Advertisement

How the U.S. Digital Service is helping during the coronavirus pandemic

The USDS has some team members embedded in the White House Coronavirus Task Force and is pitching in at the state and local levels, among other things.
Matt Cutts, USDS
Matt Cutts speaks April 5, 2018 at the IT Modernization Summit presented by FedScoop (FedScoop)

You may not have heard much about the U.S. Digital Service‘s role as the nation battles the spread of the coronavirus, but the federal government’s tech surge team has had its hands in some of the administration’s most pressing efforts behind the scenes.

The USDS has some team members embedded in the White House Coronavirus Task Force, Administrator Matt Cutts said last week during a Partnership for Public Service webinar.

“So whenever you see Ambassador [Deborah] Birx presenting slides and showing data sometimes going down to a county level, oftentimes that data is derived from or even prepared by the U.S. Digital Service,” Cutts said. “So in terms of deciding allocations of things like [personal protective equipment] or ventilators, those sorts of things.”

The U.S. Digital Service was founded after the 2013 Healthcare.gov website rollout fiasco as an injection of tech talent into government to solve big problems that affect the critical services Americans depend on. So it’s no surprise that during the pandemic, the team is staying very busy.

Advertisement

Cutts said the team has also been assisting the Centers for Disease Control and Prevention with overhauling some of its website architecture as it publishes important information and data on the spread of the coronavirus.

The team is also working with the Small Business Administration as it delivers loans to companies affected by the economic downturn. The SBA has had its hands full after nearly 8,000 companies looking for relief may have had their personal information exposed through the agency’s loan portal.

On top of that, USDS has team members “slotted in” at the Department of Veterans Affairs, the Center for Medicare & Medicaid Services, and the Department of Homeland Security “helping people do remote work,” Cutts said.

“COVID has revealed that government needs to be effective and efficient and it needs to be able to move fast,” Cutts said. He continued: “It is really important for government to work well right now.”

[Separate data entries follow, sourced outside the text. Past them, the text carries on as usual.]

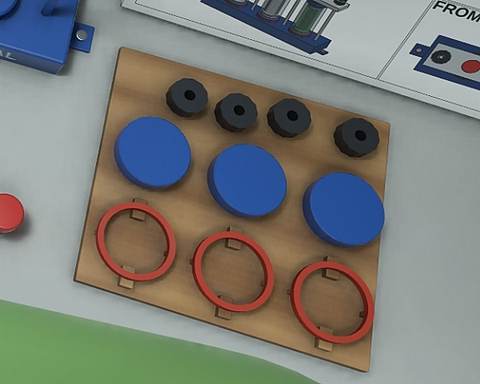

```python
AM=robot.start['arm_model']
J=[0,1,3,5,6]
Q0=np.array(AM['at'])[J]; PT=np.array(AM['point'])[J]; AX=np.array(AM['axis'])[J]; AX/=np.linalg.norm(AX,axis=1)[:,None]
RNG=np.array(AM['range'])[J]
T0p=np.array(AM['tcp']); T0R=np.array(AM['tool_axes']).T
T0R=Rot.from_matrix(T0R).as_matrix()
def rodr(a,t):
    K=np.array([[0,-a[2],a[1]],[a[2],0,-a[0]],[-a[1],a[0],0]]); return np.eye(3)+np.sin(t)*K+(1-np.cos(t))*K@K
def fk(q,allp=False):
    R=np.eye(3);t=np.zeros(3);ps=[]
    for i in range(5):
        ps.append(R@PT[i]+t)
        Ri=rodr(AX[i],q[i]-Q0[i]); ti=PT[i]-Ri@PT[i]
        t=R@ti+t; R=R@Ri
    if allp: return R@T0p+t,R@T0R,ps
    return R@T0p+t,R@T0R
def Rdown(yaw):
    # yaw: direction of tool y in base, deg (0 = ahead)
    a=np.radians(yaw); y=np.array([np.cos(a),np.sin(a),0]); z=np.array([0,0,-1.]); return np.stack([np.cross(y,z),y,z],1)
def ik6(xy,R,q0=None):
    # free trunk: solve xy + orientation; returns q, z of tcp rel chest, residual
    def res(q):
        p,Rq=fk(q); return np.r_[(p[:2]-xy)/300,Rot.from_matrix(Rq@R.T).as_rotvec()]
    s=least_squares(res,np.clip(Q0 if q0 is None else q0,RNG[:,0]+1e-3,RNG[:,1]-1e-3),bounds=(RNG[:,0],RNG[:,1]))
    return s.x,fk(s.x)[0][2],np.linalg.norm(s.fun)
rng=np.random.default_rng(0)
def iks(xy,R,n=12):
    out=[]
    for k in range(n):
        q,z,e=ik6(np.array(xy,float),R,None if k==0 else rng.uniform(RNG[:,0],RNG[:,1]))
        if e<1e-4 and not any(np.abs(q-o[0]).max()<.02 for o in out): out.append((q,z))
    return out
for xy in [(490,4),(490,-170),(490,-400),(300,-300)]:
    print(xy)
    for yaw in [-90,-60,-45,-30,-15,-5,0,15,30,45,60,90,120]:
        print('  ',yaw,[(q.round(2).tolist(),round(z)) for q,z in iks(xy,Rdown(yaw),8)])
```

USDS is pitching in at the state and local levels, too.

Advertisement

“People are getting an unprecedented number of applications for unemployment insurance at the state level,” Cutts said. “And so we’ve even been able to help talk to several states about, ‘OK, what can we do to help improve this particular system? How can we make it scale a little bit better?'”

This week, a group of senators called for congressional leadership to make it easier for USDS and its General Services Administration counterpart 18F to work with state and local entities, which tend to be most afflicted by the impacts of the pandemic. “Unfortunately, both the USDS and the TTS are hindered by regulatory hurdles that slow down or prevent them from supporting state and local governments,” reads a letter from 16 senators. “During this national emergency, when speed is vital for millions of Americans, this red tape is preventing the federal government’s skilled technologist from helping the state and local agencies that need them most.”

Cutts said he’s been on calls with those state and local governments “and they were like, ‘Yeah, having some of this technology expertise would make a huge amount of difference.'”

During the webinar event, the Partnership for Public Service released a report on the importance of tech talent in the 21st-century federal government, particularly during this current crisis.

“If we look at how our world has really changed in the past month, in the past six weeks from an increased need for remote work to seeing our technical and our human infrastructure strain, under the weight of things like unemployment claims or health care delivery, the COVID-19 pandemic is laying bare the fact that modern technical and digital leaders are going to be vital to our country’s recovery,” said Jennifer Anastasoff, executive director of the Tech Talent Project and a former founding member of the USDS.